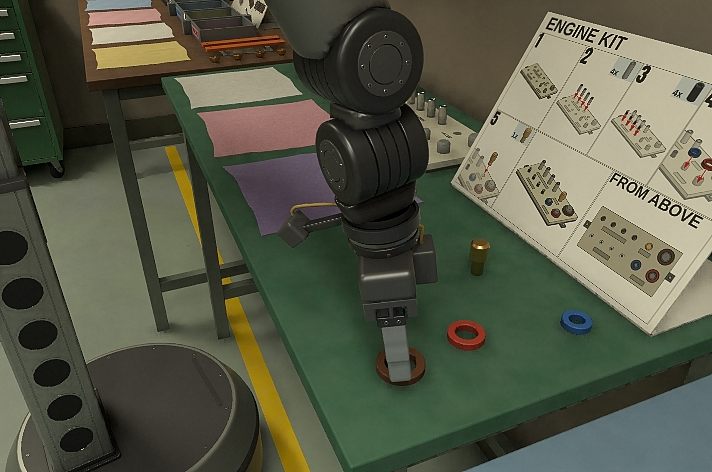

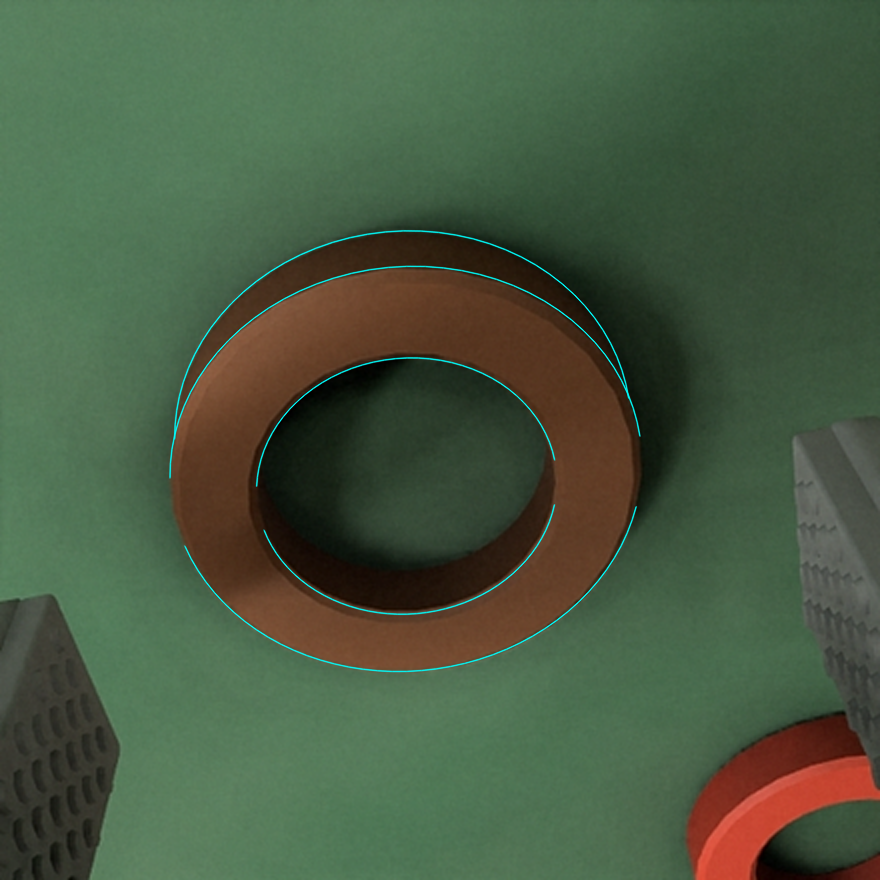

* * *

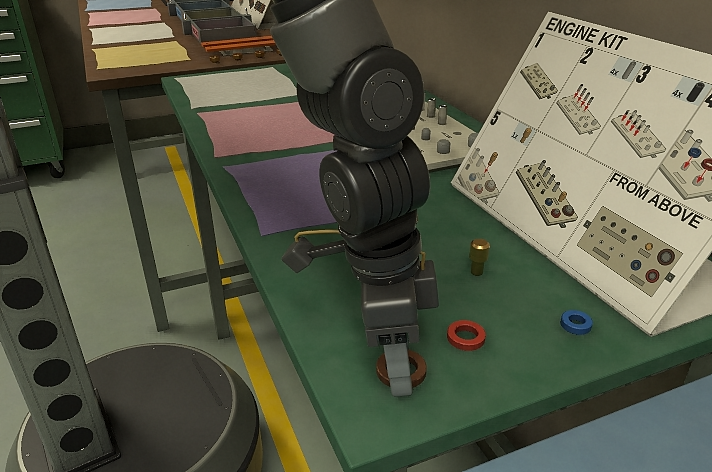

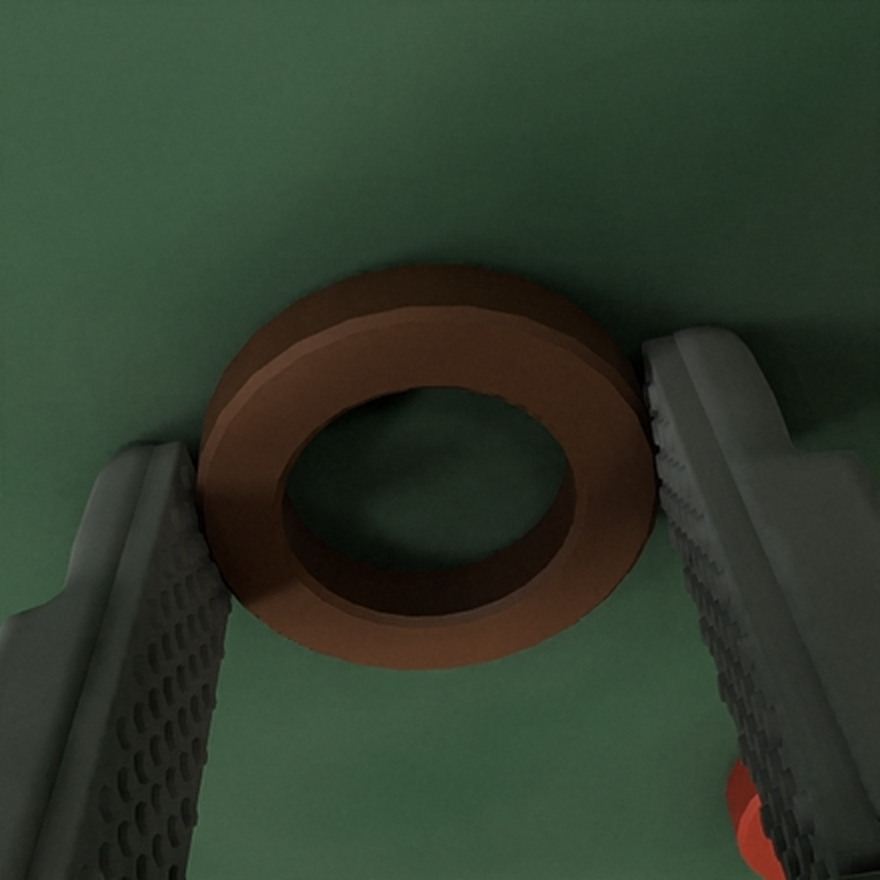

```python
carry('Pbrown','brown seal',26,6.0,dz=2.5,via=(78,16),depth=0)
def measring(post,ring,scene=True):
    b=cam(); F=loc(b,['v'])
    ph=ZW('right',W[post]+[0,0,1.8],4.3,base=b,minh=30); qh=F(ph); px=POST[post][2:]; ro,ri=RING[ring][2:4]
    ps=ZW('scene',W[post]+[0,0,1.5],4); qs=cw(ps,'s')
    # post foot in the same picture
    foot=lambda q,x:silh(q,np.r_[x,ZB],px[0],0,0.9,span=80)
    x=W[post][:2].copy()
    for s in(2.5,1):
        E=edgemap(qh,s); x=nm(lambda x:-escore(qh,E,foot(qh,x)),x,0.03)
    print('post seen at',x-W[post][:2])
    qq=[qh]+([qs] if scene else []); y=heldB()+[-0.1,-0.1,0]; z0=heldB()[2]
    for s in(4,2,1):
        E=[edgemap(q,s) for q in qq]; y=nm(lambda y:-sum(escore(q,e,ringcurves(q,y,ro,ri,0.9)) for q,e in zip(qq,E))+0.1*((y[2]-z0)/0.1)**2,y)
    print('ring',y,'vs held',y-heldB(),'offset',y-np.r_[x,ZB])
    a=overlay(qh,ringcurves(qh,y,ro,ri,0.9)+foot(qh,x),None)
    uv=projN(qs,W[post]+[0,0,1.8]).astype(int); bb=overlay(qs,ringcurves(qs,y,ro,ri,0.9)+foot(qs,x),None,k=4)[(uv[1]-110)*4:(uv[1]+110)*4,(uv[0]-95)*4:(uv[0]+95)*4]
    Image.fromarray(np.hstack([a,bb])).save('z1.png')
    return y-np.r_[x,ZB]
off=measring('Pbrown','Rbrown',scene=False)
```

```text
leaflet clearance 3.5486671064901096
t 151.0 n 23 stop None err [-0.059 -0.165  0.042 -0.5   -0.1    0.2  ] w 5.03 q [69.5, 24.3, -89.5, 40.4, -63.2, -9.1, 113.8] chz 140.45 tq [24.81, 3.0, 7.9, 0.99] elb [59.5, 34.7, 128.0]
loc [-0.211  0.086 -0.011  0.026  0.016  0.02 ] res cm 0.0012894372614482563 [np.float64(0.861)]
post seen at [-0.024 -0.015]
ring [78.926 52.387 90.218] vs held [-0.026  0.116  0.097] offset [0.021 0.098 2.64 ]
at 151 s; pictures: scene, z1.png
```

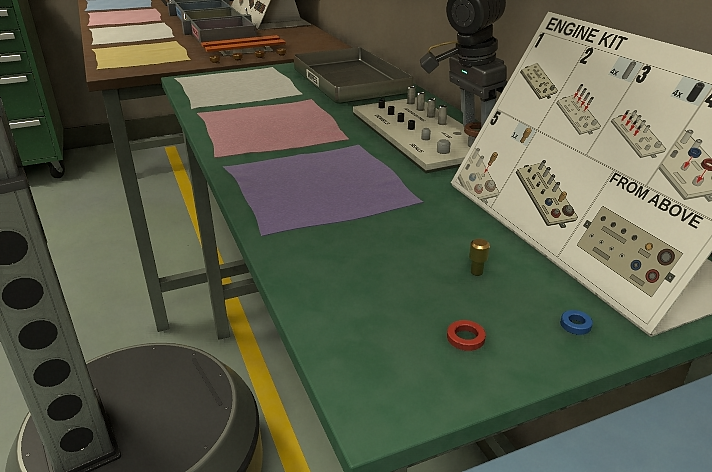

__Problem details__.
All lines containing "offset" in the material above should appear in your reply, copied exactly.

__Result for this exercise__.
    print('ring',y,'vs held',y-heldB(),'offset',y-np.r_[x,ZB])
ring [78.926 52.387 90.218] vs held [-0.026  0.116  0.097] offset [0.021 0.098 2.64 ]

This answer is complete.